Morgan Stanley's autocallables on platinum, palladium seen as risky given volatility, prices

By Emma Trincal

New York, Jan. 27 - Morgan Stanley's autocallable notes tied to two precious metals may be risky given the volatility of the underlying basket and the current price levels of one of the basket components - palladium, sources said.

Morgan Stanley plans to price 0% autocallable quarterly review notes due Feb. 6, 2012 linked to an equally weighted basket of platinum and palladium, according to an FWP with the Securities and Exchange Commission.

The notes will be automatically called at par plus an annualized premium of at least 16.2% if the basket level is at or above the initial level on April 28, July 28, 2011 or Oct. 28, 2011. The exact call premium will be set at pricing.

If the notes are not called and the final basket level is greater than or equal to the initial level, the payout at maturity will be par plus a fixed amount that is expected to be at least 16.2% and will be set at pricing.

On the downside, investors receive par if the basket falls by up to 10% and will lose 1.111% for every 1% that it declines beyond the buffer.

Volatile basket

Matt Medeiros, president and chief executive of the Institute for Wealth Management, said that the downside protection offered by the structure may not be adequate based on the historical volatility of the underlying basket.

"We don't invest in specific commodities. We prefer broad indexes," he said.

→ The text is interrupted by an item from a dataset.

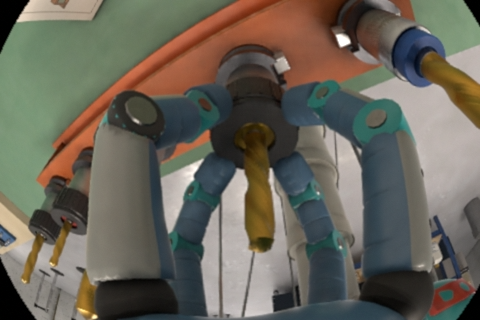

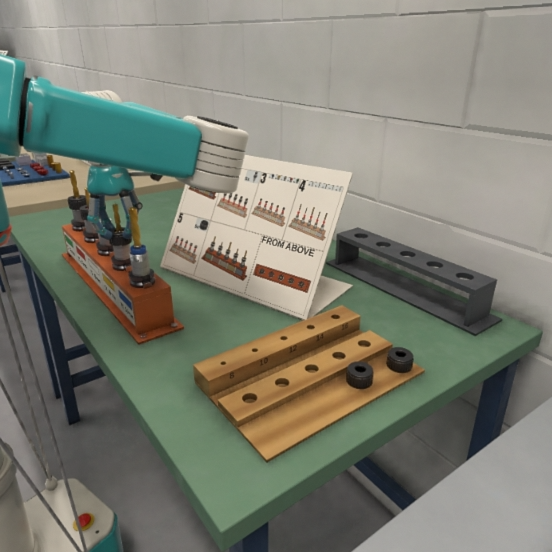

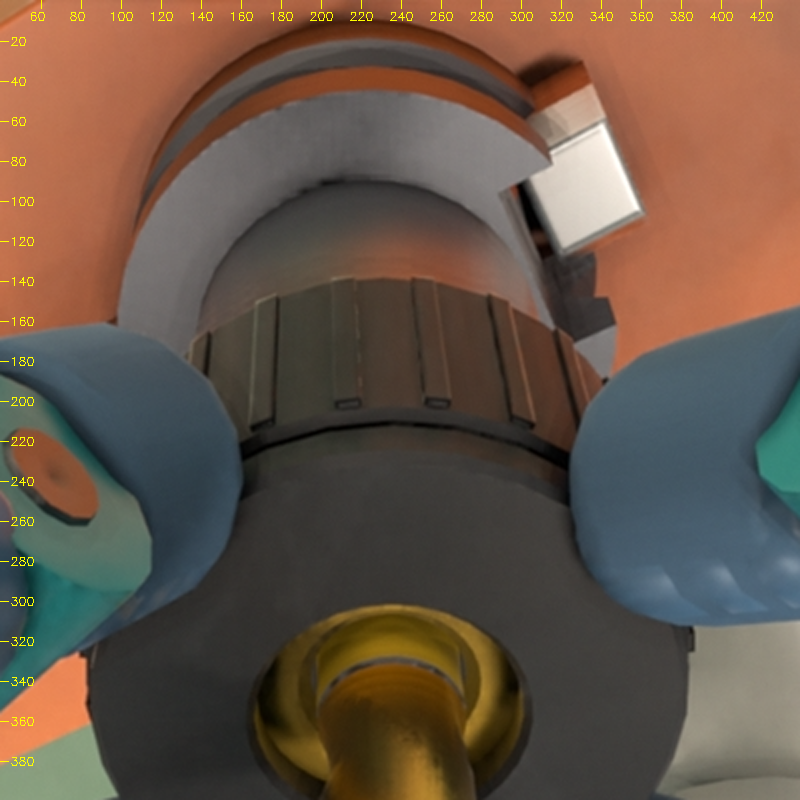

"When you look at individual sectors or commodities, you're inherently taking on more risk as you minimize your diversification."

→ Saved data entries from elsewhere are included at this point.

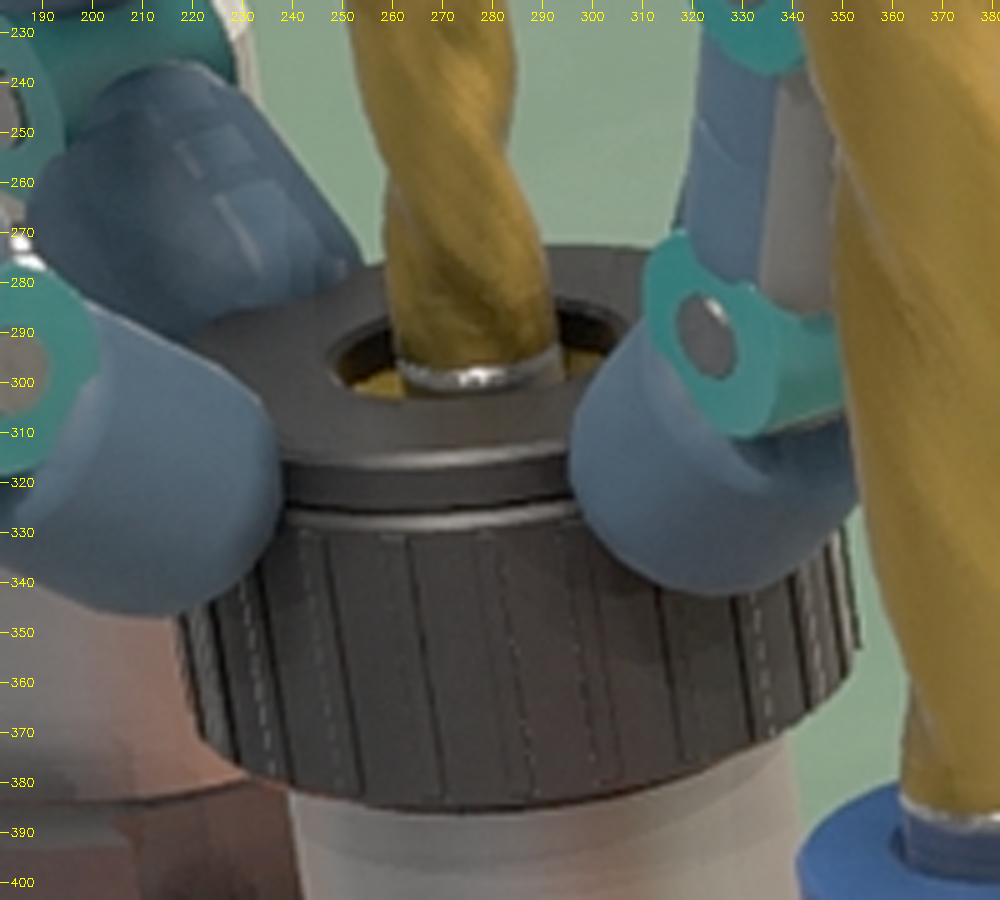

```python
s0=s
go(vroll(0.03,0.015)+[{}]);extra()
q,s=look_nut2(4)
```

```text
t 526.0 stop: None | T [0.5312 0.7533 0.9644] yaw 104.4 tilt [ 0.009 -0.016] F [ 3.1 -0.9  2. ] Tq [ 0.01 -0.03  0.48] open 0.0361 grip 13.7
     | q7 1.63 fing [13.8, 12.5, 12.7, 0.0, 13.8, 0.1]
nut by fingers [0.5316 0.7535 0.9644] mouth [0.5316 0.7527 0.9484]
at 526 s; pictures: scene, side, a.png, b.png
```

A commodity basket concentrated in two precious metals is more volatile and hence involves more risk than a broad equity index, he added.

"You're getting the same type of buffer as a [note linked to a] diversified equity index. Meanwhile the underlier has historically maintained a higher standard deviation than the S&P 500. I don't think you get enough protection with these notes," he said.

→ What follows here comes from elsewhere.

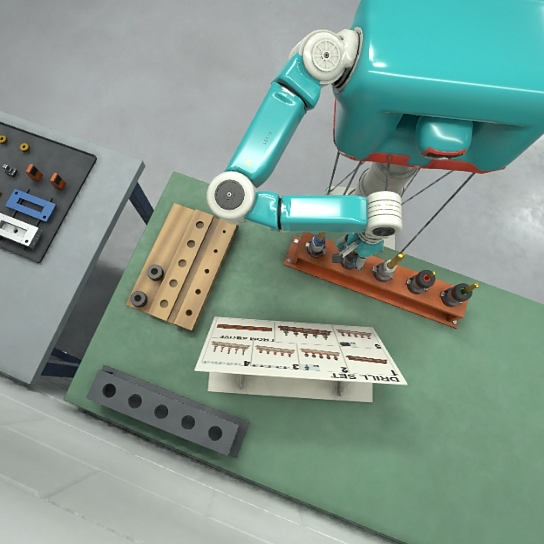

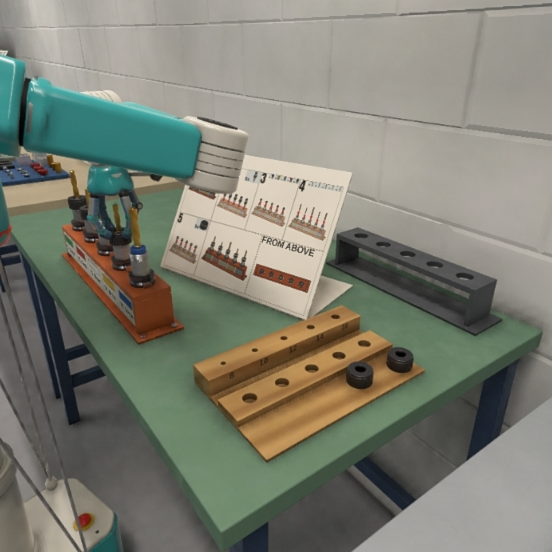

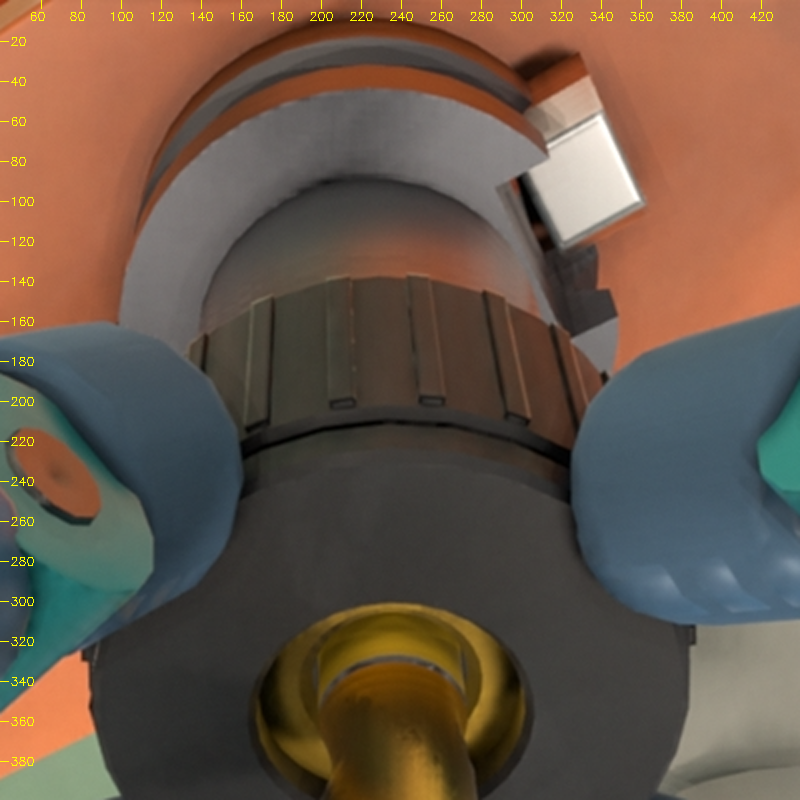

"In addition, I don't like the downside participation once you hit the buffer. If it goes through the buffer, then your downside participation is pretty penalizing."

The downside leverage factor may cause investors to lose their entire principal, the prospectus warned in its first paragraph.

Palladium run

Another risky aspect of the deal is the recent explosion of the price of palladium, Matthew Bradbard, president of commodity brokerage firm MB Wealth, said.

"You would have asked me in 2009, 2010, I would have been remotely interested in it. But palladium is a concern, being up 500% since the beginning of 2009. You're getting in a basket where half of your investment has topped out. I don't think the upside is sustainable," he said.

"A 10% buffer when you just had a move of 500% doesn't make a hell of a lot of sense."

In addition, this broker noted that "palladium doesn't have the liquidity of gold, copper or silver."

Platinum

Bradbard said that he did not follow platinum. However, he said he was concerned about the cap when it comes to this basket component.

"Platinum peaked in March 2008 at $2,300 then collapsed to $760 in the end of 2008 when everything went to hell. Now it's back up at $1,800. To be capped out at 16% doesn't make much sense," he said.

The notes (Cusip: 617482QV9) are expected to price on Friday and settle on Feb. 4.

Morgan Stanley & Co. Inc., J.P. Morgan Securities LLC and JPMorgan Chase Bank, NA are the agents.